On Friday, Satanic Verses author Salman Rushdie was stabbed and maimed by a fanatic seeking to make good on a 34-year-old fatwa against the author for the supposedly blasphemous book. Truly, it was freaking horrific. It was also very, very different from people criticizing bigots on Twitter.
As the news broke that Rushdie would be losing an eye and was on a ventilator, another story broke. J.K. Rowling, whose fame as the author of the Harry Potter books has been superseded by her reputation for saying horrible things about trans people on Twitter, also received a death threat from "a supporter" of Rushdie's assailant.
Rowling – who has previously been targeted by some trans activists for her beliefs on gender – had published a post expressing her horror at the attempt on Rushdie’s life, when one responder threatened her harm.
Rowling wrote on Friday night, “Horrifying news. Feeling very sick right now. Let him be ok.”
Meer Asif Aziz, described in his Twitter bio as ‘student, social activist, political activist and research activist’ responded, “Don’t worry you are next.”
Rowling today publicly asked Twitter to intervene, asking @TwitterSupport, “Any chance of some support?” but Aziz’s post currently remains in place. He had previously described the man arrested for Rushdie’s attack, Hadi Matar, as a “revolutionary Shia fighter.”
Police are investigating the threat, as they should. That being said, it is hard to imagine that this threat would have had anything to do with her TERFy nonsense, particularly given the direction it was coming from. Forgive me, but I somehow doubt that a religious fundamentalist who thought it was a swell idea to stab Salman Rushdie was also very concerned about the welfare of trans people. That is just not a Venn diagram that exists.
It is also worth noting that the reason Salman Rushdie was targeted by the Iranian government (and later the 15 Khordad Foundation ) was because The Satanic Verses supposedly "blasphemed" the Muslim religion. As far as I can tell, as a person who has read every Harry Potter book multiple times, I legitimately cannot think of an instance in which Rowling could be said to have done that. There isn't even a wizarding school in the Middle East, ok? And while Rowling certainly displayed a startling ignorance about a variety of cultures in the books (Cho Chang? Really?), I struggle to think of even one reference to Islam or the Koran.

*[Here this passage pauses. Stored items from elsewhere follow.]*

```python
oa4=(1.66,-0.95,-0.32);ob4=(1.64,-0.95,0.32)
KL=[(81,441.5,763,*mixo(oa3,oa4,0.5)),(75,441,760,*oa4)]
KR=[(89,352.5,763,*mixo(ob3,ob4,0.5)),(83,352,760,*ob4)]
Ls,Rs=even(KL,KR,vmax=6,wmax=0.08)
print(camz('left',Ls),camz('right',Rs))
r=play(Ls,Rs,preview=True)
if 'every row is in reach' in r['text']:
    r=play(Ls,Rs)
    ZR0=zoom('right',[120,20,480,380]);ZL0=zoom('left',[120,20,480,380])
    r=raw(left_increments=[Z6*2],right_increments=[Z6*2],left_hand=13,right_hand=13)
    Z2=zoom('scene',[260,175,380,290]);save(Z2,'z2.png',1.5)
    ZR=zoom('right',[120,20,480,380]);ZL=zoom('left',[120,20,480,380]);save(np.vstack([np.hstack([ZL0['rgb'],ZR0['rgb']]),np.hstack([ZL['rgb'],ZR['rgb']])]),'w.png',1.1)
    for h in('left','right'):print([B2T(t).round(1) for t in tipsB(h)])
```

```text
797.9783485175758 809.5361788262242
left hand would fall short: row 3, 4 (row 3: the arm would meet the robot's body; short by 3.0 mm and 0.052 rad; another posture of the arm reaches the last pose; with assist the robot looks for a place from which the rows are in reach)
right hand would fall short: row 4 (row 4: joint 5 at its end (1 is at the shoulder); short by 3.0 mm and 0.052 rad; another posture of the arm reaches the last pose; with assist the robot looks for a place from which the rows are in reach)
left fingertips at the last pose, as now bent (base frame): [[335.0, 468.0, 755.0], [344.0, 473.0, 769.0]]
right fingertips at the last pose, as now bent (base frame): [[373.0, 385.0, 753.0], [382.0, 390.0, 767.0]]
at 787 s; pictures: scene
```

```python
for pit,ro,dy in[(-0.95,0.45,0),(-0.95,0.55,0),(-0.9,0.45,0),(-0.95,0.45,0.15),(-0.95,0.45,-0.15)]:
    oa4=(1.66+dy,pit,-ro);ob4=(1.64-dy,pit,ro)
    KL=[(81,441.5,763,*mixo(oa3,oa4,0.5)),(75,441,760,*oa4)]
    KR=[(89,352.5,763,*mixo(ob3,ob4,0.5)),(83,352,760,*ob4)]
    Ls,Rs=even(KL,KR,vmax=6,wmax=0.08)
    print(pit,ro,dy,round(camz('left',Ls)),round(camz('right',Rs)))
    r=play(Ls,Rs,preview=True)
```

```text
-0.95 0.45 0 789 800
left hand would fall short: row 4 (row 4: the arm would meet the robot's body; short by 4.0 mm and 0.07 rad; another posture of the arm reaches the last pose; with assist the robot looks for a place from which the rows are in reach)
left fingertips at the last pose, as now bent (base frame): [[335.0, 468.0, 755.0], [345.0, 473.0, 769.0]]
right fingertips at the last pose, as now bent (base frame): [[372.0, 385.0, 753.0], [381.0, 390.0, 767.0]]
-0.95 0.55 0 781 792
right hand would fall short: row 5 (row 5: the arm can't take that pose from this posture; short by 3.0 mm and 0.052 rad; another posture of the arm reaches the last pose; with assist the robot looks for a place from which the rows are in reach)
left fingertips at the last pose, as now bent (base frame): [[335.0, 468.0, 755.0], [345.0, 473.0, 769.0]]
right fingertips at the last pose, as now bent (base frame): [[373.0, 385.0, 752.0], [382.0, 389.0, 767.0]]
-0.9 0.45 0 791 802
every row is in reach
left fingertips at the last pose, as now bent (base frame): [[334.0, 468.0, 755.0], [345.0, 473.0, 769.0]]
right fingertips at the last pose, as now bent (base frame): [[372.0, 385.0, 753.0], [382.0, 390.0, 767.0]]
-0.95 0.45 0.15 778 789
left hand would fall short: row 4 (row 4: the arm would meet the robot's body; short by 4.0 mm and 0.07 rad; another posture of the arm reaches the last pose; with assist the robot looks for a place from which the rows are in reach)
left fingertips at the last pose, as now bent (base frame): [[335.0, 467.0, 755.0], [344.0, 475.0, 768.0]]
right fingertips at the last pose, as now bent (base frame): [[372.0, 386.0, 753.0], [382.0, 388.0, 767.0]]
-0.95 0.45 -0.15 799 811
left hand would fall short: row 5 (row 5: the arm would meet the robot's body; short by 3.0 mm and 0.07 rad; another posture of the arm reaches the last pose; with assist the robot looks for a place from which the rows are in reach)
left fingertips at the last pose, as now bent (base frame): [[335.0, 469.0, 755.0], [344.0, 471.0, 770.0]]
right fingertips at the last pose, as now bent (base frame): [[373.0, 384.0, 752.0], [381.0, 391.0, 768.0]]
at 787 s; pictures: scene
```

Of course, the connection from the stabbing and the threat to Rowling to her history of transphobia were all merely implied. On Twitter, however, several well-known "gender critical" accounts really tried for the "So you think it's bad to stab Salman Rushdie over a book, but okay to criticize the second highest paid author in the world on Twitter just because she talks a lot about how she would prefer a specific group of people have fewer rights? Hypocrites!" gold.
In case you thought I was perhaps exaggerating in my description of what some of these tweets said, here is the one I was paraphrasing, from the virulently anti-trans journalist Helen Joyce.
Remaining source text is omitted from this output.